Wednesday, July 06, 2005



Meditation, in the history of mysticism, has been called "interior prayer." For it connects us with the cosmic Mind, the deepest level of the Unconscious. This galaxy of Love, beauty, intelligence, and wisdom exists deeply within your mind. You might recognize that it is Reality, Spirit, or God.

The mystic's God has never been above the clouds, or in outer space. Her God is Love, and exists in inner space.

The mystic worships Love, for "God is Love." So, in her sacred moments, she turns inward, not outward. She has fully outgrown the childish illusion of the "big daddy in the sky."

Ideally, in time, the practice of meditation becomes more and more continuous. Periods of "meditation" (immersion in deepest Mind) become longer and more frequent, until she arrives at a point where she continuously, unbrokenly, seamlessly lives "in God." This is the fulfillment of the words of the mystic Paul, "Pray without ceasing." (1 Thes 5:17)

Of course, her unconscious contact with the great Mind is continuous. It is seamless, but she does not always recognize it every minute of every day. When she reaches the point or level in consciousness where she is completely submerged in the cosmic Mind, however, her recognition of her Unity is also, equally, unbroken. This is the reason that "individual minds" were created or "emanated" by the Creator from Her/His own Mind.

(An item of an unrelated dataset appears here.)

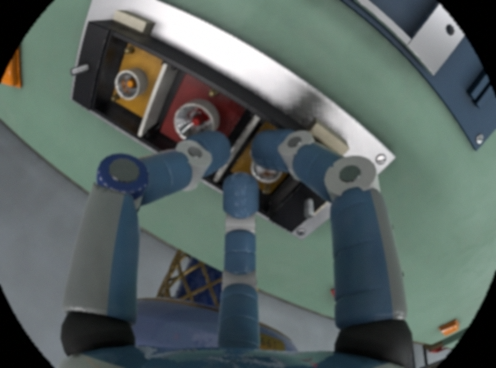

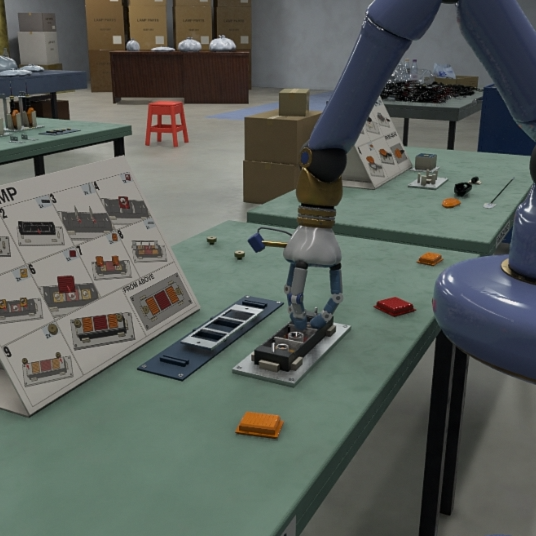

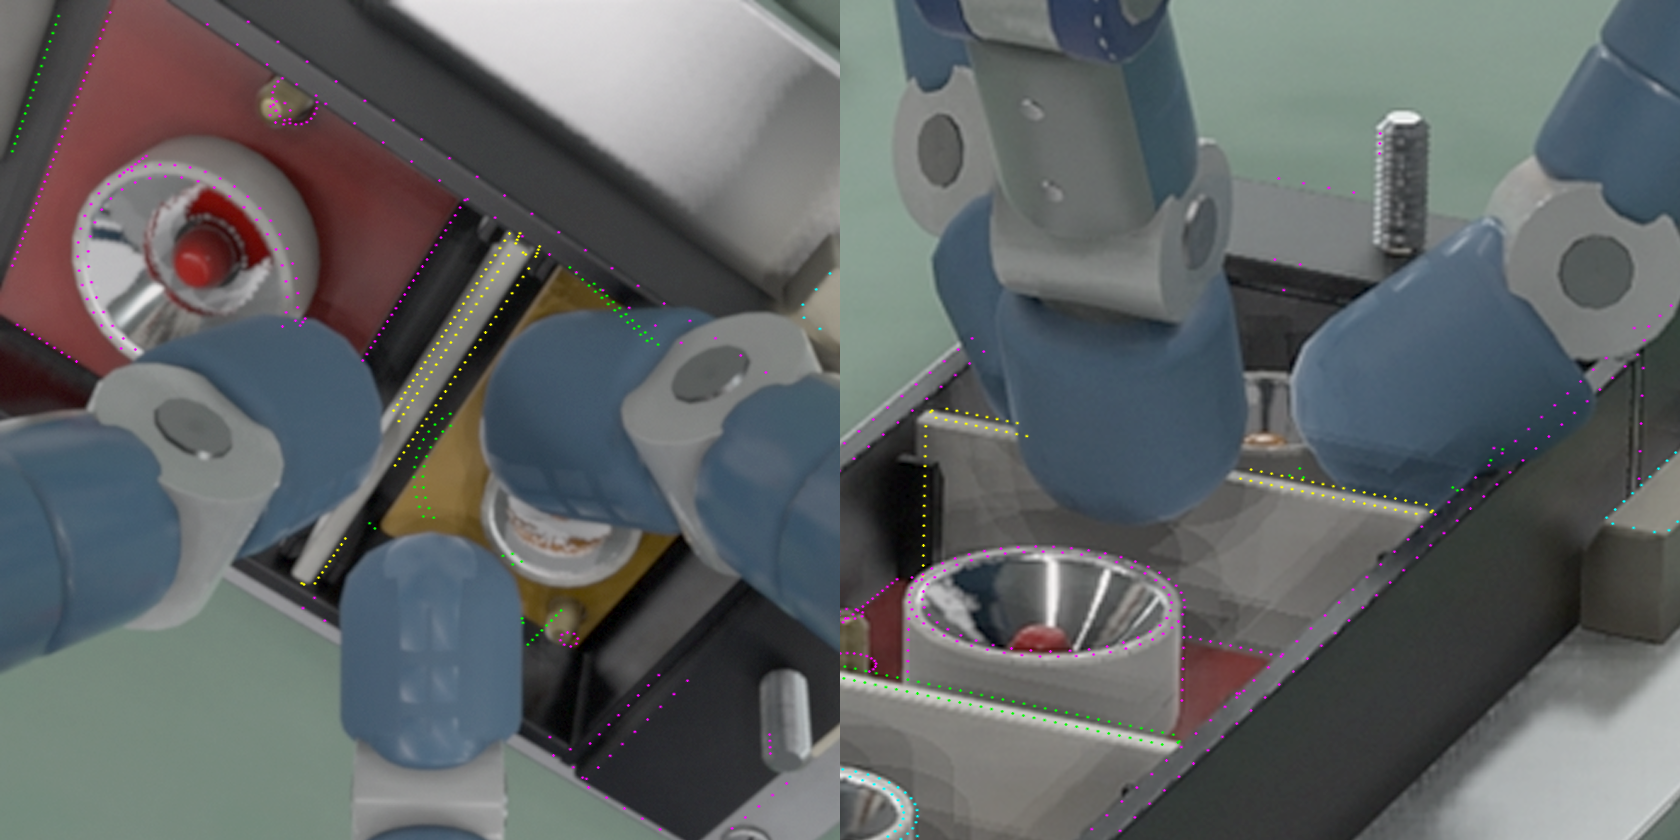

"I come from the Father, and return there," said Jesus. This statement was not just about his death, but his Way of life.

To come back to oneness with the cosmic Mind within, the mystic must work to eliminate much "static." This is caused by the over-activity, which is constant, of her ego-mind (the ordinary, everyday mind that is always thinking and talking to itself).

To quiet this "blah-blah" mind, with all its noise and confusion, many mystics choose a "mantra." This is a simple phrase that is repeated over and over, not as a thought, but to replace ordinary thought. Used often enough, it brings the mystic to a "thoughtfree" condition in which she can be used by the Lovemind. I often recommend a four-syllable phrase, but it can be of any reasonably short length.

An example is a computerkeyboard. If the keyboard had its own agenda, if it had messages that it wanted to write onscreen, it would be useless. You could not use it, since it would be already "using itself" to write its messages, so that yours could not "get through."

Our minds are like that keyboard. If they are continuously glutted, filled to the brim, with our own thoughts, desires, and "selftalk," as psychology calls it, there is no room for God (Lovemind) to express. We behave like autonomous keyboards writing (speaking or thinking) their own messages. So, we are essentially useless to the great Communicator of Love.

Meditation is ultimate humility. It is saying "Yes" to God, and it is also saying, "My personal thoughts are so nanoscopic and useless when compared to Thine expressions that I'm going to eliminate the personal so that Thou mayest replace them with Thy thoughts of Love, beauty, intelligence, and wisdom."

In time, the mystic finds deep inner wisdom inside her head. She knows things with absolute certainty, although she avoids dogmatism. She knows some things that she has not learned. Her personality is also revised into one of deepest tranquility, bliss-joy, and Love-compassion. Again, the mystic Paul identified the "fruits of the Spirit" as, "Love, joy, and peace" among others. (Ga 5:22)

The mystic unites with this higher Mind within, and good, loving, compassionate activities are produced by nature--her nature--like fruit is produced by a tree. Goodness does not have to be forced or intellectually manufactured; nor does wisdom. Both are just there, inside her.

It is often said that meditation has no goal. It is true that one should enter the state of meditation without shorterm goals. But the longterm goal of mindclearing is to allow Love to "take over" the mind, bringing joy, satisfaction, and contentment. This core-goal of the enlightened being is impossible without meditation or "prayer." When mystics spoke of the "prayer of silence," they were speaking of meditation. In ordinary prayer, you talk, and God listens. In meditative prayer, God talks and we listen.

Every true form of spirituality has included at least one form of meditation. This is as true of the Love-tradition of Christianity or Judaism as it is of Buddhism.